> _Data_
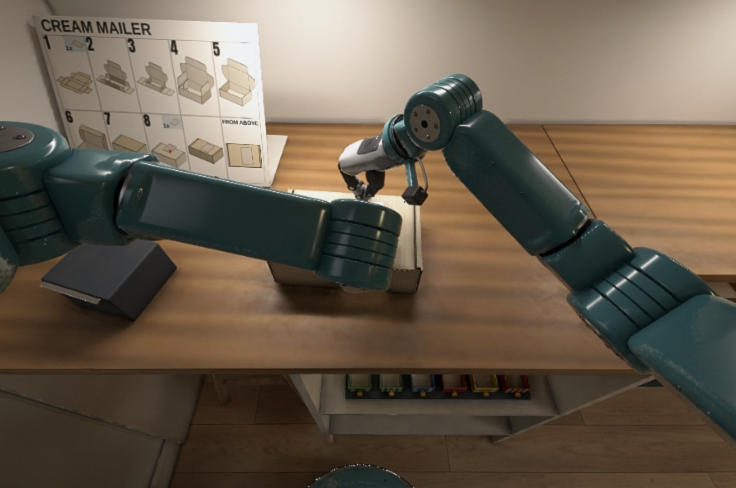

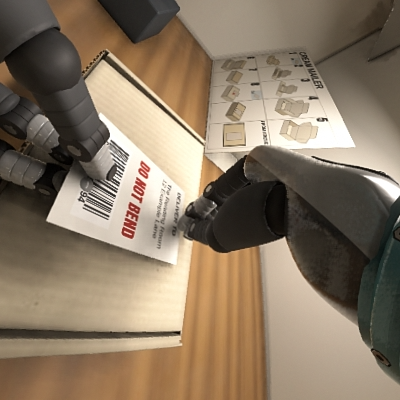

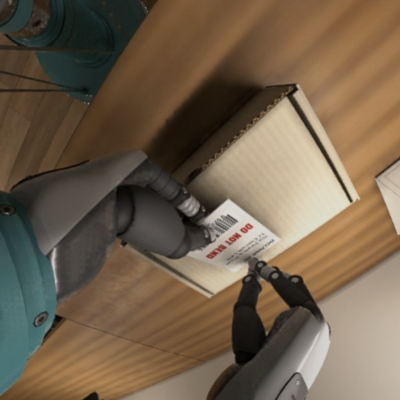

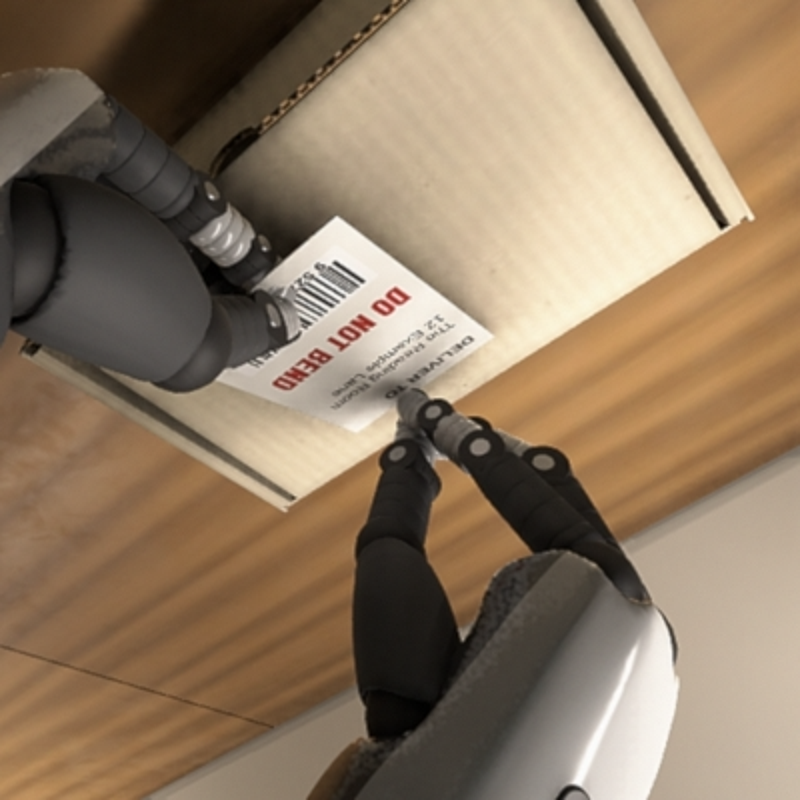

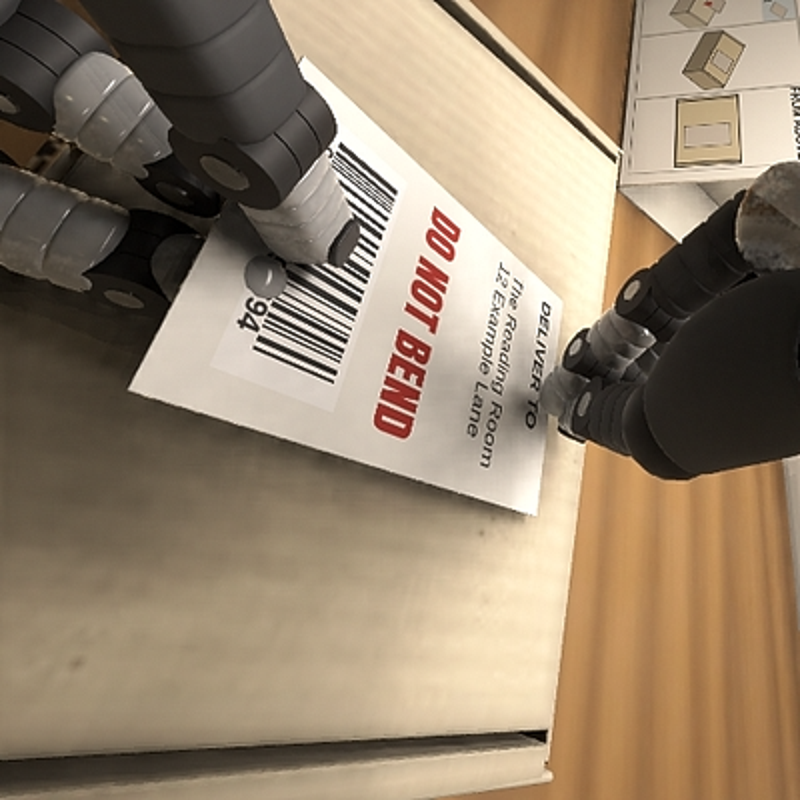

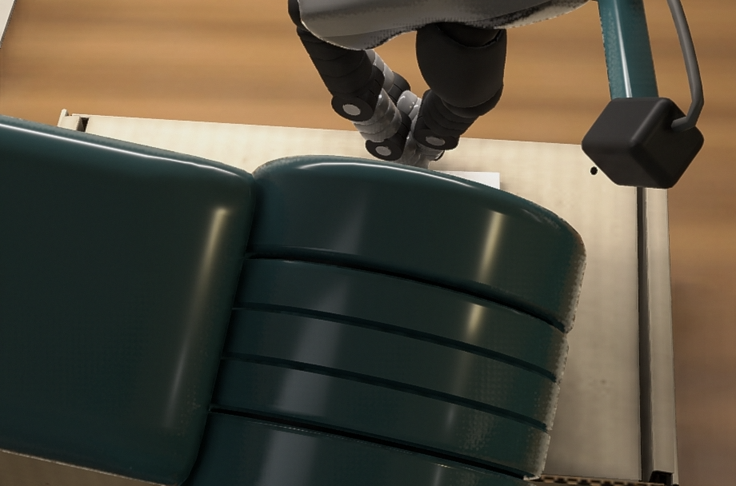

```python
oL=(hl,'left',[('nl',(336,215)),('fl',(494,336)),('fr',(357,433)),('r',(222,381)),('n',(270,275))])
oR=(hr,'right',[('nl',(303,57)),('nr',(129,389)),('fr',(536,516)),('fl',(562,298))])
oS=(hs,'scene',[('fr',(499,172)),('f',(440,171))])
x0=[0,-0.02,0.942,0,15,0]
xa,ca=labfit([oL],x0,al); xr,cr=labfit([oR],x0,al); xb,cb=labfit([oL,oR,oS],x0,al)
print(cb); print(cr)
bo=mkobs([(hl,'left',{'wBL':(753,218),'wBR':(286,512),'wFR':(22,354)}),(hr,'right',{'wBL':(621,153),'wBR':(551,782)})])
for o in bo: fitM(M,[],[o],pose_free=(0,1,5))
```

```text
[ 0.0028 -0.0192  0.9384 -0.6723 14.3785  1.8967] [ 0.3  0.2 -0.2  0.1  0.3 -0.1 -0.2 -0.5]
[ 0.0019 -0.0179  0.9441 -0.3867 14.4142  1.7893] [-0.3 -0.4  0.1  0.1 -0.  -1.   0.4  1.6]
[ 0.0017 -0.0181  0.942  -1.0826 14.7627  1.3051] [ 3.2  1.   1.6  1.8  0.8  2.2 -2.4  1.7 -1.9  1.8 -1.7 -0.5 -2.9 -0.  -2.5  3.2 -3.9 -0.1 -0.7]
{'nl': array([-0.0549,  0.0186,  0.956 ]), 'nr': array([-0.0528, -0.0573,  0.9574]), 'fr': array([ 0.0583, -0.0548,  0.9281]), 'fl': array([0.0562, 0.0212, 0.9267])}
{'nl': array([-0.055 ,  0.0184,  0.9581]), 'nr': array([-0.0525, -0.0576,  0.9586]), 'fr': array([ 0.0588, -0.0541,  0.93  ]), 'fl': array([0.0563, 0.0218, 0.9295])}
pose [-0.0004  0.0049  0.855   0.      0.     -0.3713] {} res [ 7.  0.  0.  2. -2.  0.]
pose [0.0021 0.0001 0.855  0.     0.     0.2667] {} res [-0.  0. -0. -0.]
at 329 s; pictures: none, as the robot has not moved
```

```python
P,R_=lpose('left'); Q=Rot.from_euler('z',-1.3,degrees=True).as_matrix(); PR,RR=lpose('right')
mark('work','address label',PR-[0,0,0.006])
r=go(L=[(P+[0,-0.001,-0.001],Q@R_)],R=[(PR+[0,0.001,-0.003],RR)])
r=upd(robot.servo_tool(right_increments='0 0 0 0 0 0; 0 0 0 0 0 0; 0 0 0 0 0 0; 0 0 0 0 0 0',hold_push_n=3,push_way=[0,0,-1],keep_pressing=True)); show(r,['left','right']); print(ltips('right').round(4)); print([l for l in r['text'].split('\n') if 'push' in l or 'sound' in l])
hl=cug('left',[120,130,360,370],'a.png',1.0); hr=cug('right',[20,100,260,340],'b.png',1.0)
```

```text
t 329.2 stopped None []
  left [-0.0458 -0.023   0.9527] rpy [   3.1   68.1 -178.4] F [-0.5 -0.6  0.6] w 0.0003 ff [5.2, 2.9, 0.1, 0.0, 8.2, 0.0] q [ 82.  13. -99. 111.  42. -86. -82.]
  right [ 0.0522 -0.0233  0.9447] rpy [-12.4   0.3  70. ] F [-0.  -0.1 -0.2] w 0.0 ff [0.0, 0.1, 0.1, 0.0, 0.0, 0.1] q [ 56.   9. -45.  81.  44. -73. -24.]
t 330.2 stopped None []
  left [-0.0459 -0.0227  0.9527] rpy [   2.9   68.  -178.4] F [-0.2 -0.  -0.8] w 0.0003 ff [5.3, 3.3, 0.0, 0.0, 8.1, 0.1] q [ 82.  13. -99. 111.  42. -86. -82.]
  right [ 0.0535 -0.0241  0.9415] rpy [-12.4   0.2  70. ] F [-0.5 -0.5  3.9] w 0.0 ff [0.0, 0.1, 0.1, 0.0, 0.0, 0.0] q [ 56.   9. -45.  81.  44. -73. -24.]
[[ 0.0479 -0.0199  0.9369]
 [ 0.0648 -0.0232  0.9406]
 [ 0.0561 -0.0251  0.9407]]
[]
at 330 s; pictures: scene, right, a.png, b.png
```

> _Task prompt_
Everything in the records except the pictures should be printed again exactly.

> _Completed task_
```python
oL=(hl,'left',[('nl',(336,215)),('fl',(494,336)),('fr',(357,433)),('r',(222,381)),('n',(270,275))])
oR=(hr,'right',[('nl',(303,57)),('nr',(129,389)),('fr',(536,516)),('fl',(562,298))])
oS=(hs,'scene',[('fr',(499,172)),('f',(440,171))])
x0=[0,-0.02,0.942,0,15,0]
xa,ca=labfit([oL],x0,al); xr,cr=labfit([oR],x0,al); xb,cb=labfit([oL,oR,oS],x0,al)
print(cb); print(cr)
bo=mkobs([(hl,'left',{'wBL':(753,218),'wBR':(286,512),'wFR':(22,354)}),(hr,'right',{'wBL':(621,153),'wBR':(551,782)})])
for o in bo: fitM(M,[],[o],pose_free=(0,1,5))
```

```text
[ 0.0028 -0.0192  0.9384 -0.6723 14.3785  1.8967] [ 0.3  0.2 -0.2  0.1  0.3 -0.1 -0.2 -0.5]
[ 0.0019 -0.0179  0.9441 -0.3867 14.4142  1.7893] [-0.3 -0.4  0.1  0.1 -0.  -1.   0.4  1.6]
[ 0.0017 -0.0181  0.942  -1.0826 14.7627  1.3051] [ 3.2  1.   1.6  1.8  0.8  2.2 -2.4  1.7 -1.9  1.8 -1.7 -0.5 -2.9 -0.  -2.5  3.2 -3.9 -0.1 -0.7]
{'nl': array([-0.0549,  0.0186,  0.956 ]), 'nr': array([-0.0528, -0.0573,  0.9574]), 'fr': array([ 0.0583, -0.0548,  0.9281]), 'fl': array([0.0562, 0.0212, 0.9267])}
{'nl': array([-0.055 ,  0.0184,  0.9581]), 'nr': array([-0.0525, -0.0576,  0.9586]), 'fr': array([ 0.0588, -0.0541,  0.93  ]), 'fl': array([0.0563, 0.0218, 0.9295])}
pose [-0.0004  0.0049  0.855   0.      0.     -0.3713] {} res [ 7.  0.  0.  2. -2.  0.]
pose [0.0021 0.0001 0.855  0.     0.     0.2667] {} res [-0.  0. -0. -0.]
at 329 s; pictures: none, as the robot has not moved
```

```python
P,R_=lpose('left'); Q=Rot.from_euler('z',-1.3,degrees=True).as_matrix(); PR,RR=lpose('right')
mark('work','address label',PR-[0,0,0.006])
r=go(L=[(P+[0,-0.001,-0.001],Q@R_)],R=[(PR+[0,0.001,-0.003],RR)])
r=upd(robot.servo_tool(right_increments='0 0 0 0 0 0; 0 0 0 0 0 0; 0 0 0 0 0 0; 0 0 0 0 0 0',hold_push_n=3,push_way=[0,0,-1],keep_pressing=True)); show(r,['left','right']); print(ltips('right').round(4)); print([l for l in r['text'].split('\n') if 'push' in l or 'sound' in l])
hl=cug('left',[120,130,360,370],'a.png',1.0); hr=cug('right',[20,100,260,340],'b.png',1.0)
```

```text
t 329.2 stopped None []
  left [-0.0458 -0.023   0.9527] rpy [   3.1   68.1 -178.4] F [-0.5 -0.6  0.6] w 0.0003 ff [5.2, 2.9, 0.1, 0.0, 8.2, 0.0] q [ 82.  13. -99. 111.  42. -86. -82.]
  right [ 0.0522 -0.0233  0.9447] rpy [-12.4   0.3  70. ] F [-0.  -0.1 -0.2] w 0.0 ff [0.0, 0.1, 0.1, 0.0, 0.0, 0.1] q [ 56.   9. -45.  81.  44. -73. -24.]
t 330.2 stopped None []
  left [-0.0459 -0.0227  0.9527] rpy [   2.9   68.  -178.4] F [-0.2 -0.  -0.8] w 0.0003 ff [5.3, 3.3, 0.0, 0.0, 8.1, 0.1] q [ 82.  13. -99. 111.  42. -86. -82.]
  right [ 0.0535 -0.0241  0.9415] rpy [-12.4   0.2  70. ] F [-0.5 -0.5  3.9] w 0.0 ff [0.0, 0.1, 0.1, 0.0, 0.0, 0.0] q [ 56.   9. -45.  81.  44. -73. -24.]
[[ 0.0479 -0.0199  0.9369]
 [ 0.0648 -0.0232  0.9406]
 [ 0.0561 -0.0251  0.9407]]
[]
at 330 s; pictures: scene, right, a.png, b.png
```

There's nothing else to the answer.